KEINE NEUEN ERKENNTNISSE Zu den Gerüchten, wonach der Investor Ronny Pecik gemeinsam mit dem ägyptischen Milliardär Naguib Sawiris im großen Stil bei der teilstaatlichen Telekom einsteigen will, hat Ametsreiter nach eigenen Angaben keine neuen Erkenntnisse. Er verwies auf die Meldepflichten beim Erwerb nennenswerter Anteile, und hier seien keine Meldungen eingegangen. Das Nachrichtenmagazin »Format« berichtete, dass die beiden bereits Aktien im Umfang von 565 Mio. Euro erworben hätten. Zu den zahlreichen Affären der TA gab es laut Ametsreiter seit dem Sonder-Aufsichtsrat vor zwei Wochen noch keine bedeutenden neuen Erkenntnisse.
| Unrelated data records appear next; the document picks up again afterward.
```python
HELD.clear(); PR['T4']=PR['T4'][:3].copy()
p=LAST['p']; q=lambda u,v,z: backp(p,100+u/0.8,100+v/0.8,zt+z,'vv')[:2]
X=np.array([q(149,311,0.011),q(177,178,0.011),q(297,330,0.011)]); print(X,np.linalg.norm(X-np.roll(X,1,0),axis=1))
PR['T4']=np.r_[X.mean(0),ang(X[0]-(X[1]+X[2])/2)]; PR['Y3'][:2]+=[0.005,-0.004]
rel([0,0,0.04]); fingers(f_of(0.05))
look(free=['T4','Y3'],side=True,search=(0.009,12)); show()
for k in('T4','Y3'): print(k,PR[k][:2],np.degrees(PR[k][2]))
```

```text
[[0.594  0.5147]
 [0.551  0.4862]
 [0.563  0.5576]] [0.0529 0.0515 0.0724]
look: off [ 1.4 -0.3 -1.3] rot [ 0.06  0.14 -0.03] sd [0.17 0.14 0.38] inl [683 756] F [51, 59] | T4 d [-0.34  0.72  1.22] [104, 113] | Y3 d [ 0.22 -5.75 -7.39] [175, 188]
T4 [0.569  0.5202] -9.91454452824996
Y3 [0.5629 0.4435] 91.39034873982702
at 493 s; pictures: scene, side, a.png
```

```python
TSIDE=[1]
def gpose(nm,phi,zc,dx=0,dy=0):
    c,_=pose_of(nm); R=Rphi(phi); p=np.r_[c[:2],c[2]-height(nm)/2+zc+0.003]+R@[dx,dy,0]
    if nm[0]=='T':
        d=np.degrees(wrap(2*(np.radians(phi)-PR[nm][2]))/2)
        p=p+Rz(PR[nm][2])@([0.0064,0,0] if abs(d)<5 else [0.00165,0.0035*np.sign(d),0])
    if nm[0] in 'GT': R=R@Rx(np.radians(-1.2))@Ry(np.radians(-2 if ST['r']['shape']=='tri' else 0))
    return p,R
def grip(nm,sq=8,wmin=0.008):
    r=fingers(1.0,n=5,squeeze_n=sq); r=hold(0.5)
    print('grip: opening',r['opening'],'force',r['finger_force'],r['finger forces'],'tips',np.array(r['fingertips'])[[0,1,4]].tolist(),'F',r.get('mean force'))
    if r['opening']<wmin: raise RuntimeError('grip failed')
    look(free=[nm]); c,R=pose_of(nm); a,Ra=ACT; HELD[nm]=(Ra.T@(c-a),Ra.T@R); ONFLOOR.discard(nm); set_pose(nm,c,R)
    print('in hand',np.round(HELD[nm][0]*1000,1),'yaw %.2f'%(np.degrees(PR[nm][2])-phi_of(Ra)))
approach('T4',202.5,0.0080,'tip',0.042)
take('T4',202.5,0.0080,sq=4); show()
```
Mittlerweile hätten einige Mitarbeiter, die im Jahr 2004 einen Sonderbonus aufgrund eines angeblich manipulierten Kurssprunges der Telekom-Aktie erhalten hatten, diesen Bonus auf ein Treuhandkonto eingezahlt. Wie viele Beschäftigte zurückgezahlt haben und wie hoch die Summe ist, verriet Ametsreiter nicht. Ex-Telekom-Chef Boris Nemsic hat wie angekündigt seinen Bonus zurückgegeben. Ametsreiter erwartet sich, dass alle anderen betroffenen Telekom-Mitarbeiter diesem Schritt folgen, er selbst hat seine 92.000 Euro Bonus umgehend nach Bekanntwerden des Skandals auf dem Treuhandkonto hinterlegt.

Die im Sonder-Aufsichtsrat beschlossene Task-Force zur Aufarbeitung der zahlreichen Vorwürfe ist noch im Gründungsstadium. Ihr stehen ÖIAG-Chef und Aufsichtsratspräsident Markus Bayrer sowie Aufsichtsrat Franz Geiger vor. Beide waren vor ihrer Zeit als Telekom-Aufsichtsräte auf Einladung des Waffenlobbyisten Alfons Mensdorff-Pouilly auf Jagd in Schottland, bezahlt hatte die Telekom Austria. Mensdorff-Pouilly soll von der Telekom Austria insgesamt 1,1 Mio. Euro erhalten haben. Er betont, dass den Zahlungen durch die Telekom auch eine konkrete und belegbare Leistung gegenüber stand, und es zu keinen ungesetzlichen Handlungen gekommen ist. Dies untersucht zur Zeit die Staatsanwaltschaft. Ametsreiter stellte auf Journalistenfragen klar, dass er nicht an Jagden teilgenommen hat.